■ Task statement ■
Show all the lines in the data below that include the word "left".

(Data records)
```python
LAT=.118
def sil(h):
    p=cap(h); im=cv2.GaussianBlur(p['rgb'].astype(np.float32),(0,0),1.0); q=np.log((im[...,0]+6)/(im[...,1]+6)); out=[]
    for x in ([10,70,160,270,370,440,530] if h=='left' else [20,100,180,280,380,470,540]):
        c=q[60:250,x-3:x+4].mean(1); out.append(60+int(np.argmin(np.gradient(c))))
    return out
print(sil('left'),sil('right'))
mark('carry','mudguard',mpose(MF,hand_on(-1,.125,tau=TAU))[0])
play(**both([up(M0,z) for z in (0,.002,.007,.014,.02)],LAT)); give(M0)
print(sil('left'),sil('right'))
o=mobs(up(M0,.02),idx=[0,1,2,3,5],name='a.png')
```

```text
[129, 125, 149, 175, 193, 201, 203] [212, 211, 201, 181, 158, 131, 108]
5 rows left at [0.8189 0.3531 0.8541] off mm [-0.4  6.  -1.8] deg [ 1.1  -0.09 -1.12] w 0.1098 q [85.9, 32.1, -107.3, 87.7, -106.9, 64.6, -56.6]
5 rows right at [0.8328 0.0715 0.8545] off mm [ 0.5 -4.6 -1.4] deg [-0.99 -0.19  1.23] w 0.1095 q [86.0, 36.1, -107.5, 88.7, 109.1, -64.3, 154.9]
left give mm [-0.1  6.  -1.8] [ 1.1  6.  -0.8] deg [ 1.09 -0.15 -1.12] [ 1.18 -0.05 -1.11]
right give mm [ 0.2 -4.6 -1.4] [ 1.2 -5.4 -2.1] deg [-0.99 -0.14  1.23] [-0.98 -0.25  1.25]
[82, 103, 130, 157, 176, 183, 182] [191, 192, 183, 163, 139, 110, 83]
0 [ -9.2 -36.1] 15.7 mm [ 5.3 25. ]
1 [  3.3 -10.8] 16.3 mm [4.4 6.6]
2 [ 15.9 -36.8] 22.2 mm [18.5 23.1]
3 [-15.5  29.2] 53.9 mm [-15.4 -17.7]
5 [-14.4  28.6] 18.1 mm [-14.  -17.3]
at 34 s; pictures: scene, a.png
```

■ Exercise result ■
    for x in ([10,70,160,270,370,440,530] if h=='left' else [20,100,180,280,380,470,540]):
print(sil('left'),sil('right'))
print(sil('left'),sil('right'))
5 rows left at [0.8189 0.3531 0.8541] off mm [-0.4  6.  -1.8] deg [ 1.1  -0.09 -1.12] w 0.1098 q [85.9, 32.1, -107.3, 87.7, -106.9, 64.6, -56.6]
left give mm [-0.1  6.  -1.8] [ 1.1  6.  -0.8] deg [ 1.09 -0.15 -1.12] [ 1.18 -0.05 -1.11]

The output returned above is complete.